Lovász is more explicit in the case of an approximation \(\alpha\) to a real
root \(r\) of a polynomial. We set:

\[x_1 = 1, x_2 = r, ..., x_n = r^d\]

where \(d\) is the degree of the minimal polynomial. Then it can be shown
if \(Q\) is large enough and \(r\) is close enough to \(\alpha\) then the LLL
algorithm returns the coefficients of the minimal polynomial.

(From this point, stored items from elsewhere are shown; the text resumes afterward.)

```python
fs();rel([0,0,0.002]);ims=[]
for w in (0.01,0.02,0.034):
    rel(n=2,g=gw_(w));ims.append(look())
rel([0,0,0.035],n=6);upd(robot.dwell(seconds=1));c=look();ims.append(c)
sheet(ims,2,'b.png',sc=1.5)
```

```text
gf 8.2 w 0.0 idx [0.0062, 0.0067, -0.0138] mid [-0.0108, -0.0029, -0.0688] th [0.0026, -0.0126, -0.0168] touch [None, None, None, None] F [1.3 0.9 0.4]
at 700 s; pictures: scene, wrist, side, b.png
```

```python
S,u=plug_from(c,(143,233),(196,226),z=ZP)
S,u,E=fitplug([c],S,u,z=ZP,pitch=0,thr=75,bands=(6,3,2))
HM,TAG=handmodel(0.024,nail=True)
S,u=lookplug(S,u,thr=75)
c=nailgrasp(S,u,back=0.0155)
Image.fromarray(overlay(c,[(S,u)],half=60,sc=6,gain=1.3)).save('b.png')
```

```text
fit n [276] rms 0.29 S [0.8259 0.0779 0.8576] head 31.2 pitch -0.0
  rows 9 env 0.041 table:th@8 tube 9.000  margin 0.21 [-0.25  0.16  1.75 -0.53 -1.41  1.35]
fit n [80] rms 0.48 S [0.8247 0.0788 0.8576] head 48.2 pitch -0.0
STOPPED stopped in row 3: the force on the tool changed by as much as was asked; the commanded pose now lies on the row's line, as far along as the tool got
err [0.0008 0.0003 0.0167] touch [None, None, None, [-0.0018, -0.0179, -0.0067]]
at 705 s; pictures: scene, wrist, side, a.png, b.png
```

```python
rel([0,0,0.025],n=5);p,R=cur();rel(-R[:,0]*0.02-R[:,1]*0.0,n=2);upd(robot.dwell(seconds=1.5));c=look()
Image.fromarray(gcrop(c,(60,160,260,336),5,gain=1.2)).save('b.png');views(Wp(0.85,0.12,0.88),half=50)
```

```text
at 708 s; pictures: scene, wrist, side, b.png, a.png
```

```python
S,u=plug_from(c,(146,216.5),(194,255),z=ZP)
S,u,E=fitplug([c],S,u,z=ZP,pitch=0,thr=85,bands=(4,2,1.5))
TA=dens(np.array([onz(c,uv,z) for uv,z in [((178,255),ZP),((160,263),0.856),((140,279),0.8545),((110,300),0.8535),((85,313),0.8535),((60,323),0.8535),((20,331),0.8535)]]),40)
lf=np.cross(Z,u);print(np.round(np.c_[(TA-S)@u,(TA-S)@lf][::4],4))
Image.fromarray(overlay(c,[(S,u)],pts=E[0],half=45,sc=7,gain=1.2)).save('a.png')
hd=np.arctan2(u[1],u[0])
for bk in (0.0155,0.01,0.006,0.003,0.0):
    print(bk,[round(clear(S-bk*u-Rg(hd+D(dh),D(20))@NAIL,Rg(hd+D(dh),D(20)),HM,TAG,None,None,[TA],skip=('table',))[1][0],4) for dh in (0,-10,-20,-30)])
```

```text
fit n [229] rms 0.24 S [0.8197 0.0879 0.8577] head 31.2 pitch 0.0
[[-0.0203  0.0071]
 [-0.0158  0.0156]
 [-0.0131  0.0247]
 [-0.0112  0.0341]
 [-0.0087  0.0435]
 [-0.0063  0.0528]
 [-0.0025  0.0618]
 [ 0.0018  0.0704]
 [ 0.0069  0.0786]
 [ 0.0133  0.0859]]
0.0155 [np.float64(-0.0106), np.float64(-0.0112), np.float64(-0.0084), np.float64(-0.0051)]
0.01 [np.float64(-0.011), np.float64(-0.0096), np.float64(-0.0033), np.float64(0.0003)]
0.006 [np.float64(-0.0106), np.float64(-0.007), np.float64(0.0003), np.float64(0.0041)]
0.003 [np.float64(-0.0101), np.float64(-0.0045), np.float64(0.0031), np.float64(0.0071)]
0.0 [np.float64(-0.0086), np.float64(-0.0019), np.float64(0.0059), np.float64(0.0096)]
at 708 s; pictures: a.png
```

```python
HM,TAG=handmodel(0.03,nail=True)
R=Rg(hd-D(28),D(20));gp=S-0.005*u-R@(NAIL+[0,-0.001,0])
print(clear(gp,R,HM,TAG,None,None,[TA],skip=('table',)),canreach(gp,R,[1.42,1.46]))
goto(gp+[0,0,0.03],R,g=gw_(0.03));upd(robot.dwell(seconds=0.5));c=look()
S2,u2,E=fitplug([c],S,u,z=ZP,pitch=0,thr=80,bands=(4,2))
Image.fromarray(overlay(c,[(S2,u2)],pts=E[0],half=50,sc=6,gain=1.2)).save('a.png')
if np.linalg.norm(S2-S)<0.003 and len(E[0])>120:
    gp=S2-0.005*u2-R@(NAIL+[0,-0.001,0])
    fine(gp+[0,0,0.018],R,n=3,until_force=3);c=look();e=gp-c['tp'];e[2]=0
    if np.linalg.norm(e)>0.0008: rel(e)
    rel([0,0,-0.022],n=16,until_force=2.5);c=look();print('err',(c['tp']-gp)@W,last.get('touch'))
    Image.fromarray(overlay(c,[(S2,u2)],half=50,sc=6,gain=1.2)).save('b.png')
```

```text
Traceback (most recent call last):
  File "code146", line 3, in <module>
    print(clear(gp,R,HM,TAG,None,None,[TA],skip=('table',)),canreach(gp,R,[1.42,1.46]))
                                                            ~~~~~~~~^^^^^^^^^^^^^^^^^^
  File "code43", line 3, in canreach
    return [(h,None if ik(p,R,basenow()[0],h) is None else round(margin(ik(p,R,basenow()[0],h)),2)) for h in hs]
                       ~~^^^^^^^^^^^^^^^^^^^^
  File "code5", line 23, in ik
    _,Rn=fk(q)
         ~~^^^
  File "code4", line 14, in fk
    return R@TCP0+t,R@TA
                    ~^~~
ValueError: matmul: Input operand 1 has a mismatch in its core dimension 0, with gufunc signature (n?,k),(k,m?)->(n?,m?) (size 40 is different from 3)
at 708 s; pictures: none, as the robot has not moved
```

In particular, it can be shown shown taking +\(Q = 2^{3k^3}\)+ suffices,
where \(k\) is the input size of the polynomial, provided that
+\(|r - \alpha| < 2^{-4k^3}\)+.

minpoly n r = head $ lll $ zipWith (:) scaled im where
  scaled = map (nearestZ . (1000000*)) $ iterate (r*) 1
  im = map (take n) $ take n $ iterate (0:) $ 1 : repeat 0

Lastly, we write a widget to show off this function:

showsXPow k
  | k == 0 = id
  | k == 1 = ('x':)
  | otherwise = ("x<sup>"++) . shows k . ("</sup>"++)

showTerm n k
  | n == 0 = id
  | n == 1 = ('+':) . showsXPow k
  | n == -1 = ('-':) . showsXPow k
  | n < 0 = shows n . showsXPow k
  | otherwise = ('+':) . shows n . showsXPow k

magic = do
  (a, b) <- break (== '.') <$> jsEval "root.value;"
  deg <- fromIntegral . readInteger <$> jsEval "degree.value;"
  let
    r = case b of
      [] -> readInteger a % 1
      _:d -> let
        w = readInteger a
        tens = 10^length d in (w * tens + signum w * readInteger d) % tens
    mp = tail $ minpoly (deg + 1) r
    s = foldr ($) "" $ reverse $ zipWith showTerm mp [0..deg]
  jsEval $ "out.innerHTML = '"++s++"';"

jsEval [r|
magic.innerHTML="Root: <input id='root' type=='text' size='8' value='-1.650629'> Degree: <input id='degree' type='text' size='2' value='3'> <button id='magic_button'>Polynomial</button>";
magic_button.addEventListener("click", (ev) => {
  repl.run("chat", ["Main"], "magic");
});
|]

_Computing in Science & Engineering_ named integer relation detection as one of
the https://www.computer.org/csdl/magazine/cs/2000/01/c1022/13rRUxBJhBm[top 10
algorithms of the 20th century]. They credit the 1979 algorithm of Ferguson and
Forcade, though it seems
https://en.wikipedia.org/wiki/Integer_relation_algorithm[the LLL algorithm was
the first to be published with complete proofs]. Ferguson and others improved
the original approach, and now
https://www.davidhbailey.com/dhbpapers/pslq-comp-alg.pdf[PSLQ is the most
widely used algorithm for integer relation detection].